Early in October, when I stopped by the Wynn Resort in Las Vegas, I decided with my company to have a picture taken, in the backdrop of a rather early Christmas tree. We asked two Canadian women who were wearing T-shirts with an expletive directed at their Prime Minister Justin Trudeau.
Mr Trudeau, lost his parliamentary majority earlier this year when the New Democratic Party withdrew their support of the ruling party liberals forcing him into a minority government, with 156 members of Parliament out of 338 members in the lower chamber. In the United Kingdom, a number of interesting things have happened. Labour’s huge parliamentary majority with just 35 percent of the popular vote is feeling some pressure.
Labour cut fuel subsidies to the seniors, and an early winter has soured on Labour. Three million voters recently petitioned Parliament dissatisfied with government’s performance, one third of the 10 million votes that put Labour in power. This month, a sharply divided Parliament in which Prime Minister Keir Starmer and his predecessor voted on a private member’s motion for legalizing assisted dying, while the Health Secretary and Leader of Opposition Kemi Badenoch voted against.
In Africa, Labour is negotiating a final treaty to exit the Chagos islands, cede them to Mauritius that house a US cross-ocean base Diego Garcia. Smelling blood, the former ruling Conservatives have ganged up with the winner of the Mauritius elections to slow-ball the deal. Residents of the Chagos islands uprooted in the colonial era, have reached the end of their legal claims in the United Kingdom, seeking reparations for being forcibly uprooted. Any extension of British sovereignty keeps these claims alive.
You remember, the claims by ex-British servicemen in Uganda, something of the sort. In the United States, outgoing president Joe Biden pardoned his son, Hunter Biden, fully from all federal claims shortly before he was going to be sentenced on tax evasion charges.
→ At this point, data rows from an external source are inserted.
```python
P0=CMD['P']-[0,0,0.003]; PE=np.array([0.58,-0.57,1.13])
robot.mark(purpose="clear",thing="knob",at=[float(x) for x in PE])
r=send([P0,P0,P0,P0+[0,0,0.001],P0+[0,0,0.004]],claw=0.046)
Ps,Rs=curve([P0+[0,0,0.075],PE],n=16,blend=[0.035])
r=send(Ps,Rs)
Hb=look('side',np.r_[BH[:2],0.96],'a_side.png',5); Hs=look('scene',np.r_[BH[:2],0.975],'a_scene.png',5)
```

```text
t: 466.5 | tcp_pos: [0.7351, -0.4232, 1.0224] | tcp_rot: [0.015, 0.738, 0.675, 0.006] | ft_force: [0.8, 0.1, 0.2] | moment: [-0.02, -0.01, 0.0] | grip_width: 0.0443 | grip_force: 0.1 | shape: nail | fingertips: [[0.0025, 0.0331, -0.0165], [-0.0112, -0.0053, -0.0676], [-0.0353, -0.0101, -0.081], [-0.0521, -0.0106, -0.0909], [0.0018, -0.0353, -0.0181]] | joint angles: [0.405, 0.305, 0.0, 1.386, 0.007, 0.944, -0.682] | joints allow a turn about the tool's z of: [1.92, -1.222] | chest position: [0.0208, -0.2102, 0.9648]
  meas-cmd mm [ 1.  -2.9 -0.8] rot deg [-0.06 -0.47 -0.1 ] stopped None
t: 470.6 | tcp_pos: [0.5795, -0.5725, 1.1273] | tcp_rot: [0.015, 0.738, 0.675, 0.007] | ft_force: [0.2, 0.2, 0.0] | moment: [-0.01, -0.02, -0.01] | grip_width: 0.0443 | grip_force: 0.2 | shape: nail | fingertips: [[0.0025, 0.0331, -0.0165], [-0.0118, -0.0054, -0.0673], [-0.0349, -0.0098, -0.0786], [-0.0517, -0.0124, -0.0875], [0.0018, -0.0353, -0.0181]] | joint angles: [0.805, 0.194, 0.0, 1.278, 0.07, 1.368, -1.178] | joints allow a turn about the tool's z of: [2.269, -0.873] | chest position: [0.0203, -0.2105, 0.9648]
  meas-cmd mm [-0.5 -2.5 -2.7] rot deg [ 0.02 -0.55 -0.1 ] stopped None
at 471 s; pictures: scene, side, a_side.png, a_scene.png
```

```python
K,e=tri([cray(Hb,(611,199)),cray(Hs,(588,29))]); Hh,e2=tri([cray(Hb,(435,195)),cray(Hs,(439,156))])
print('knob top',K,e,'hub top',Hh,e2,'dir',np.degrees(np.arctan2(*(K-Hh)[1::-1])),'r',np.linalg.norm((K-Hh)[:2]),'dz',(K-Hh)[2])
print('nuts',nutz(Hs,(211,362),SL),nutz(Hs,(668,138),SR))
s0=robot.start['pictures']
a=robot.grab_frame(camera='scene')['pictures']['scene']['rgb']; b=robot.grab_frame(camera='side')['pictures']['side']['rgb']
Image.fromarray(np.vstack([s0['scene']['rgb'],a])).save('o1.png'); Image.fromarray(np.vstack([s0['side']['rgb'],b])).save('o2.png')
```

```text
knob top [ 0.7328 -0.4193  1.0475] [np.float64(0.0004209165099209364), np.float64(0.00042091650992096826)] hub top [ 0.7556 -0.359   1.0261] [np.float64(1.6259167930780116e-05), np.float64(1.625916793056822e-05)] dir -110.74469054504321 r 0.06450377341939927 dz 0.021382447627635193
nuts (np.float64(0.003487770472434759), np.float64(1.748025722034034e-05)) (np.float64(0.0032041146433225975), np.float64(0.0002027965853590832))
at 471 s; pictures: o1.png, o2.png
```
The elder Mr. Biden’s walk back from earlier committals, was spectacular, but the wind will blow away. The presidential pardon power is one of the absolute powers, the American president and other presidents enjoy without any scope of judicial review.
In Uganda, this pardon power is managed by the Ministry of Justice, and exercised by the president, who has used this power more often than before especially to pardon political opponents. The biggest winter shock came from Korea, home to the world’s 11th largest economy, South Korea and one of the biggest “smaller” nuclear powers, North Korea. South Korean president Yoon Suk Yeol, a former prosecutor who narrowly won the 2022 presidential election declared martial law, before being overridden 190-0 in a parliamentary vote. He now faces impeachment and removal from office.
Martial law has not been used in South Korea in decades, even by the standards of a fairly turbulent political system that has routinely sent former presidents to jail, a culture that South Koreans have been trying to water down. In 2018, Park Gyun-he, daughter of General Park Chung Hee a former president too was sentenced to 24 years in prison after being found guilty of abuse of power and coercion.
An appeals court enhanced the sentence to 25 years. She went to jail after a high-profile visit to Uganda in 2017. President Yoon thinks, North Korean “AI” has infiltrated the political system. Under martial law, media would go under state control and political activities would be banned. Protesters camped outside parliament and the opposition leader of the Democratic Party recorded himself climbing over the fence to attend the parliamentary vote. Interesting, the ruling party in South Korea is called the “People Power” party.
My memories of South Korea are now fading after living a whole year in this country more than twenty years ago. Seoul the capital is just 30 minutes from the border with North Korea and in event of military conflict, it is taken for granted, North Koreans would overrun their Southern neighbour up to 50 km, before they can be stopped by the American backed military.
In South Africa, it's not winter. The Government of National Unity with 10 parties, leftist ANC and centre right Democratic Alliance is doing well, catching up on years of malaise. But the drama in parliament continues. Former President Jacob Zuma’s party Umkhonto wa Sizwe is now leading the official opposition ahead of the Economic Freedom Fighters. Investors are cheering on, and voters are cheering on South Africa’s progress, in November, marking 100 days of no-load shedding cheering up voters.